We explore time-varying networks for high-dimensional locally stationary time series, using the large VAR model framework with both the transition and (error) precision matrices evolving smoothly over time. Two types of time-varying graphs are investigated: one containing directed edges of Granger causality linkages, and the other containing undirected edges of partial correlation linkages. Under the sparse structural assumption, we propose a penalised local linear method with time-varying weighted group LASSO to jointly estimate the transition matrices and identify their significant entries, and a time-varying CLIME method to estimate the precision matrices. The estimated transition and precision matrices are then used to determine the time-varying network structures. Under some mild conditions, we derive the theoretical properties of the proposed estimates including the consistency and oracle properties. In addition, we extend the methodology and theory to cover highly-correlated large-scale time series, for which the sparsity assumption becomes invalid and we allow for common factors before estimating the factor-adjusted time-varying networks. We provide extensive simulation studies and an empirical application to a large U.S. macroeconomic dataset to illustrate the finite-sample performance of our methods.

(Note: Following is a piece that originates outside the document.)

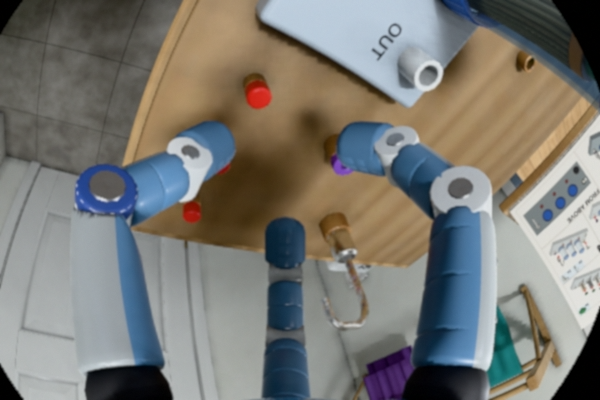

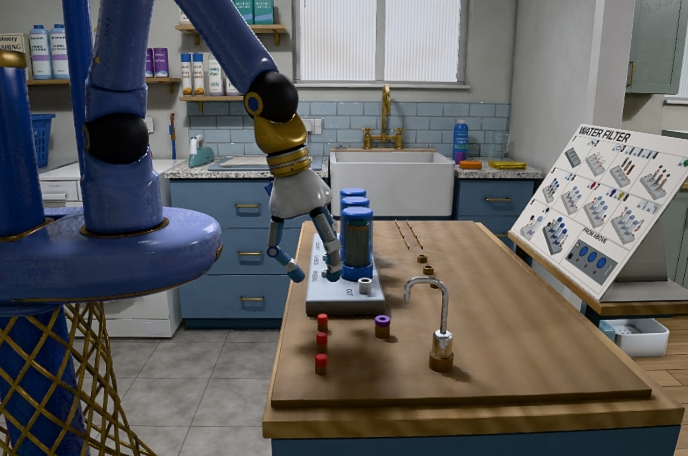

翻译：我们在大规模VAR模型框架下研究高维局部平稳时间序列的时变网络，其中转移矩阵和（误差）精度矩阵随时间平滑演化。本文探讨了两类时变图：一类包含格兰杰因果关系的边，另一类包含偏相关系数的边。在稀疏结构假设下，我们提出了一种带时变加权组LASSO的惩罚局部线性方法，用于联合估计转移矩阵并识别其显著条目，以及一种时变CLIME方法来估计精度矩阵。利用估计得到的转移矩阵和精度矩阵，我们进一步确定时变网络结构。在温和条件下，我们推导了所提估计量的理论性质，包括一致性和Oracle性质。此外，我们将方法和理论扩展到高相关大规模时间序列场景——此时稀疏假设不再成立，我们允许在估计因子调整后的时变网络前引入公共因子。我们通过大量模拟研究以及美国宏观经济数据集的应用实例，验证了所提方法的有限样本性能。